The evolutionary rescue probability is further reduced when the two species also compete (Fig 4A and 4C). While the two species facilitate each other’s growth, they may also compete for resources, which becomes the dominant interaction at high population densities. When adapted mutants of one of the species spread and approach the carrying capacity, they outcompete their partner species for resources. This results in a faster decline of the partner species toward its critical population size and in a shortened time window for adapted mutants in this species to arise (Fig 4C).

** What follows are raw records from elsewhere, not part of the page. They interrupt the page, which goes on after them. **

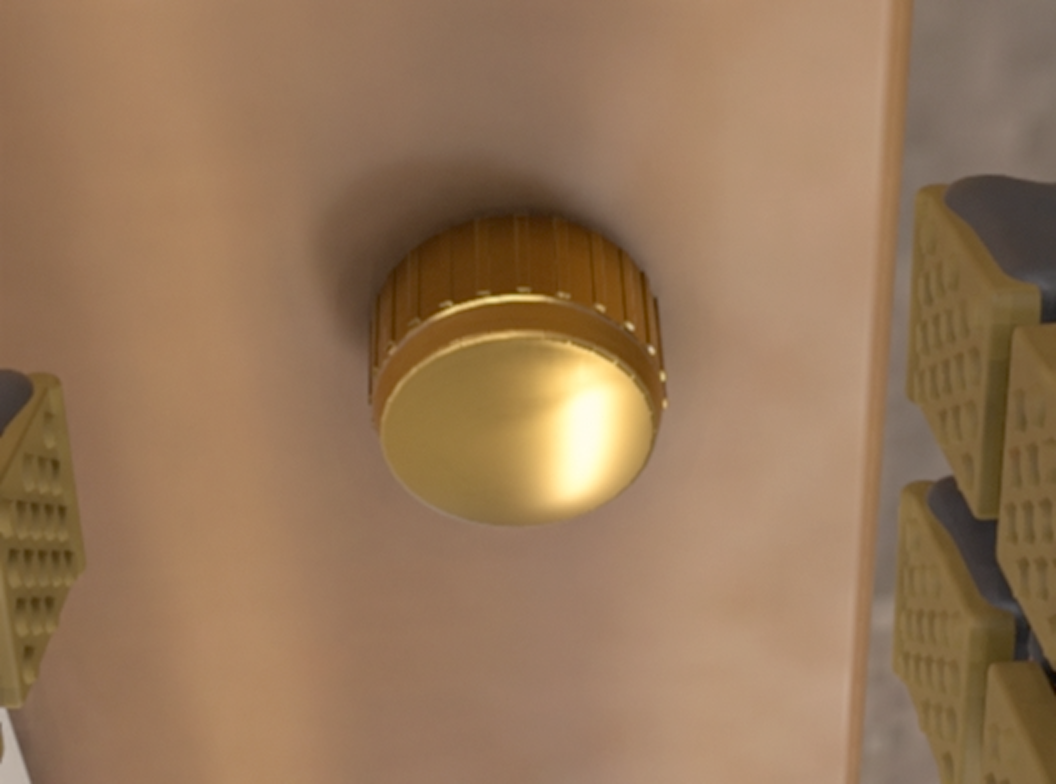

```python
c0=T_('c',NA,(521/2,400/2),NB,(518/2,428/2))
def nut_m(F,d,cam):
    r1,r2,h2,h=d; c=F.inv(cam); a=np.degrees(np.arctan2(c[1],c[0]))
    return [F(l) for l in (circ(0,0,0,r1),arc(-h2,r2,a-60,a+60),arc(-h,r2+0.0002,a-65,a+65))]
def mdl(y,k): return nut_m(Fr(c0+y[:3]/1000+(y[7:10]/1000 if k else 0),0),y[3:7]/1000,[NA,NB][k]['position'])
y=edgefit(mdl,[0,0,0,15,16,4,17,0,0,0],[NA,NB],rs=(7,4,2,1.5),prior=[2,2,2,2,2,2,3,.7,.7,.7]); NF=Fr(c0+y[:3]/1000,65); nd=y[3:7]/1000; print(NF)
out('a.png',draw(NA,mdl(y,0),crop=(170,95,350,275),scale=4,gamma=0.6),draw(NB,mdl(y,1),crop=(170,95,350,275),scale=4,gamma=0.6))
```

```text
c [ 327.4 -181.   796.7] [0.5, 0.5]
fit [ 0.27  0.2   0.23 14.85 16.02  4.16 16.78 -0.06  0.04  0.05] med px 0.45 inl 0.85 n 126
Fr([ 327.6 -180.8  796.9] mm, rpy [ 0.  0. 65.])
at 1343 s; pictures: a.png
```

Both the interdependency between species and the competition within mutualism contribute to the decline in their rescue probability. In the absence of interspecies competition mutualisms have a decreased rescue probability that is similar to that of two independent cooperating populations—the rescue probability of two populations engaged in intraspecies cooperation but that do not interact with each other (since this is the rescue probability of two independent populations, it is given by the squared rescue probability of a single population). (Fig 4A). Interspecies competition alone decreases the probability of rescue of two non-mutualistic species, but it is the combination of competition and mutualistic interactions that jointly result in the low rescue probability found in mutualisms (Fig 4A). When the two mutualistic species do not compete, their rescue probability can even exceed that of two independent populations engaged in intraspecies cooperation. This occurs since adaptation of one of the species can increase the rescue time window of its partner (S10 Fig). However, this phenomenon only occurs for a limited set of parameters, and no parameters were found for which the influence on the rescue probability is significant.

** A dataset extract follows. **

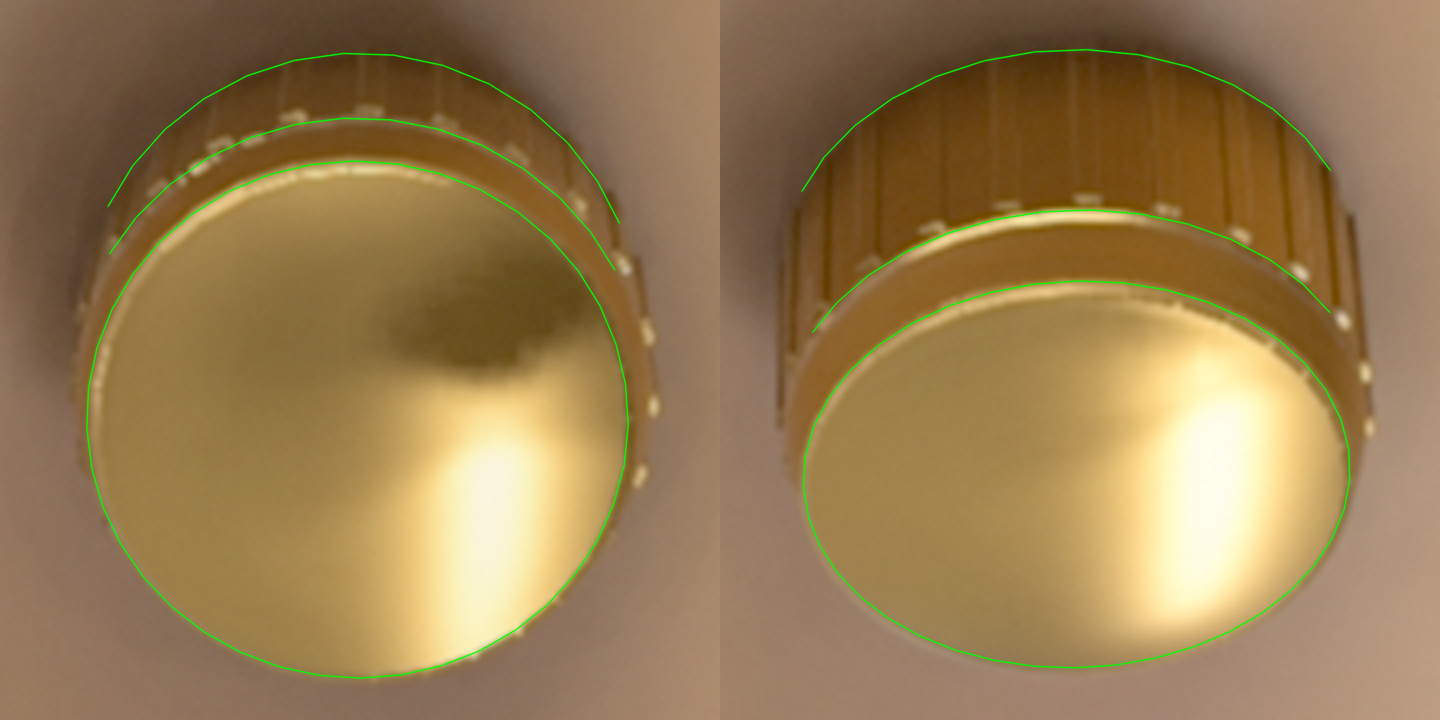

(A) In the absence of interspecies competition, mutualisms have a decreased rescue probability that is similar to that of two independent cooperating populations. Interspecies competition further decreases the probability of rescue of two mutualistic species. Dots represent the rescue probability calculated from simulations ran with different sets of parameters as in Fig 2. (B) Example of a simulation in which adaptation of a single species within the rescue time window does not suffice to prevent extinction due to its dependence on the other species’ ability to cooperate. (C) Comparison of the rate of decline of a single species (blue) with and without competition. Adaptation of the mutualistic partner (orange) accelerates the species’ decline due to competition for resources. The dynamics of the unadapted partner species are similar with and without competition and are not shown for simplicity.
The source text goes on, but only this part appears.